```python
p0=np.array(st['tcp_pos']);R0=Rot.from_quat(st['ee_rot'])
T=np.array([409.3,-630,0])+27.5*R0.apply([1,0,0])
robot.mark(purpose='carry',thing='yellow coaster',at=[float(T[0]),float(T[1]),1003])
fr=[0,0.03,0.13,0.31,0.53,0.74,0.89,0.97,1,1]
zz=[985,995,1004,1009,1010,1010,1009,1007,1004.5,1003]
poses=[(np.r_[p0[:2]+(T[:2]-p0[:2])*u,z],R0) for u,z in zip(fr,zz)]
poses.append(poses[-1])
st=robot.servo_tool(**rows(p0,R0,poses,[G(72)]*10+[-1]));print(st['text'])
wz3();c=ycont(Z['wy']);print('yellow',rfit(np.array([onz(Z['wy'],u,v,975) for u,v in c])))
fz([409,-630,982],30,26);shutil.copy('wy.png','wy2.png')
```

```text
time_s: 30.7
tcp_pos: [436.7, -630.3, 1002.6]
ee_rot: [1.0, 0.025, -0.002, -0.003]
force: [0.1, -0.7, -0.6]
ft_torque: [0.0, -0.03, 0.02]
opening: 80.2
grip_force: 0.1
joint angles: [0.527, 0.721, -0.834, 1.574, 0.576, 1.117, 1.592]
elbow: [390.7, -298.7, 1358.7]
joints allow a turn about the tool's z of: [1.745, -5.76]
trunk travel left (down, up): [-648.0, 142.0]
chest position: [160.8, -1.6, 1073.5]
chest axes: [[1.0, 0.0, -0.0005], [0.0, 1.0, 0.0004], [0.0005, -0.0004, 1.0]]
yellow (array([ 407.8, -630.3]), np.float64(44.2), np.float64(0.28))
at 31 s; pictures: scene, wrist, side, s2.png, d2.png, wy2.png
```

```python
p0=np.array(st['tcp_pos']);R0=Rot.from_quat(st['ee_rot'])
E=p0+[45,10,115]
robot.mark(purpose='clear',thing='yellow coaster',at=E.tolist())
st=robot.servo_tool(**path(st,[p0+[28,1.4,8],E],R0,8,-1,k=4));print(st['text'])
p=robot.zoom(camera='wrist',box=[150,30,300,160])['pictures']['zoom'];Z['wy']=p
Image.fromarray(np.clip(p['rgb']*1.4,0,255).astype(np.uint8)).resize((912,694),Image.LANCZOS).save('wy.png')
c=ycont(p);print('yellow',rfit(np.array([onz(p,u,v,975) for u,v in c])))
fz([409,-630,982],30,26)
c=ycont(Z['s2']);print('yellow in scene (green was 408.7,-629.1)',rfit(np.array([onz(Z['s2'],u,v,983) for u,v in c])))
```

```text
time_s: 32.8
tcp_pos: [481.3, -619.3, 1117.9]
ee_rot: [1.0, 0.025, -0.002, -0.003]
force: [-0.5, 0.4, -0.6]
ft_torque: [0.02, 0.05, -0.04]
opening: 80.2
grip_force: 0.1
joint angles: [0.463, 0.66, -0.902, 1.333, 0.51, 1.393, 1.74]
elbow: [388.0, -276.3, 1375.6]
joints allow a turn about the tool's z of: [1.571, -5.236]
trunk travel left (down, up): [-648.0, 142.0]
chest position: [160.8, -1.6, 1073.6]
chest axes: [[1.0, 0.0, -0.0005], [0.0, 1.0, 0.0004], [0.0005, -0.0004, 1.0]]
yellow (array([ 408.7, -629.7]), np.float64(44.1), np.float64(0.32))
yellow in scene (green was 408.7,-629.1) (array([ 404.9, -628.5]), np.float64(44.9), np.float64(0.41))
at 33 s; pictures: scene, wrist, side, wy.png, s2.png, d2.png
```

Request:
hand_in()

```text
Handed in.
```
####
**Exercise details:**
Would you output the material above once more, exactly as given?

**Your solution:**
```python
p0=np.array(st['tcp_pos']);R0=Rot.from_quat(st['ee_rot'])
T=np.array([409.3,-630,0])+27.5*R0.apply([1,0,0])
robot.mark(purpose='carry',thing='yellow coaster',at=[float(T[0]),float(T[1]),1003])
fr=[0,0.03,0.13,0.31,0.53,0.74,0.89,0.97,1,1]
zz=[985,995,1004,1009,1010,1010,1009,1007,1004.5,1003]
poses=[(np.r_[p0[:2]+(T[:2]-p0[:2])*u,z],R0) for u,z in zip(fr,zz)]
poses.append(poses[-1])
st=robot.servo_tool(**rows(p0,R0,poses,[G(72)]*10+[-1]));print(st['text'])
wz3();c=ycont(Z['wy']);print('yellow',rfit(np.array([onz(Z['wy'],u,v,975) for u,v in c])))
fz([409,-630,982],30,26);shutil.copy('wy.png','wy2.png')
```

```text
time_s: 30.7
tcp_pos: [436.7, -630.3, 1002.6]
ee_rot: [1.0, 0.025, -0.002, -0.003]
force: [0.1, -0.7, -0.6]
ft_torque: [0.0, -0.03, 0.02]
opening: 80.2
grip_force: 0.1
joint angles: [0.527, 0.721, -0.834, 1.574, 0.576, 1.117, 1.592]
elbow: [390.7, -298.7, 1358.7]
joints allow a turn about the tool's z of: [1.745, -5.76]
trunk travel left (down, up): [-648.0, 142.0]
chest position: [160.8, -1.6, 1073.5]
chest axes: [[1.0, 0.0, -0.0005], [0.0, 1.0, 0.0004], [0.0005, -0.0004, 1.0]]
yellow (array([ 407.8, -630.3]), np.float64(44.2), np.float64(0.28))
at 31 s; pictures: scene, wrist, side, s2.png, d2.png, wy2.png
```

```python
p0=np.array(st['tcp_pos']);R0=Rot.from_quat(st['ee_rot'])
E=p0+[45,10,115]
robot.mark(purpose='clear',thing='yellow coaster',at=E.tolist())
st=robot.servo_tool(**path(st,[p0+[28,1.4,8],E],R0,8,-1,k=4));print(st['text'])
p=robot.zoom(camera='wrist',box=[150,30,300,160])['pictures']['zoom'];Z['wy']=p
Image.fromarray(np.clip(p['rgb']*1.4,0,255).astype(np.uint8)).resize((912,694),Image.LANCZOS).save('wy.png')
c=ycont(p);print('yellow',rfit(np.array([onz(p,u,v,975) for u,v in c])))
fz([409,-630,982],30,26)
c=ycont(Z['s2']);print('yellow in scene (green was 408.7,-629.1)',rfit(np.array([onz(Z['s2'],u,v,983) for u,v in c])))
```

```text
time_s: 32.8
tcp_pos: [481.3, -619.3, 1117.9]
ee_rot: [1.0, 0.025, -0.002, -0.003]
force: [-0.5, 0.4, -0.6]
ft_torque: [0.02, 0.05, -0.04]
opening: 80.2
grip_force: 0.1
joint angles: [0.463, 0.66, -0.902, 1.333, 0.51, 1.393, 1.74]
elbow: [388.0, -276.3, 1375.6]
joints allow a turn about the tool's z of: [1.571, -5.236]
trunk travel left (down, up): [-648.0, 142.0]
chest position: [160.8, -1.6, 1073.6]
chest axes: [[1.0, 0.0, -0.0005], [0.0, 1.0, 0.0004], [0.0005, -0.0004, 1.0]]
yellow (array([ 408.7, -629.7]), np.float64(44.1), np.float64(0.32))
yellow in scene (green was 408.7,-629.1) (array([ 404.9, -628.5]), np.float64(44.9), np.float64(0.41))
at 33 s; pictures: scene, wrist, side, wy.png, s2.png, d2.png
```

Request:
hand_in()

```text
Handed in.
```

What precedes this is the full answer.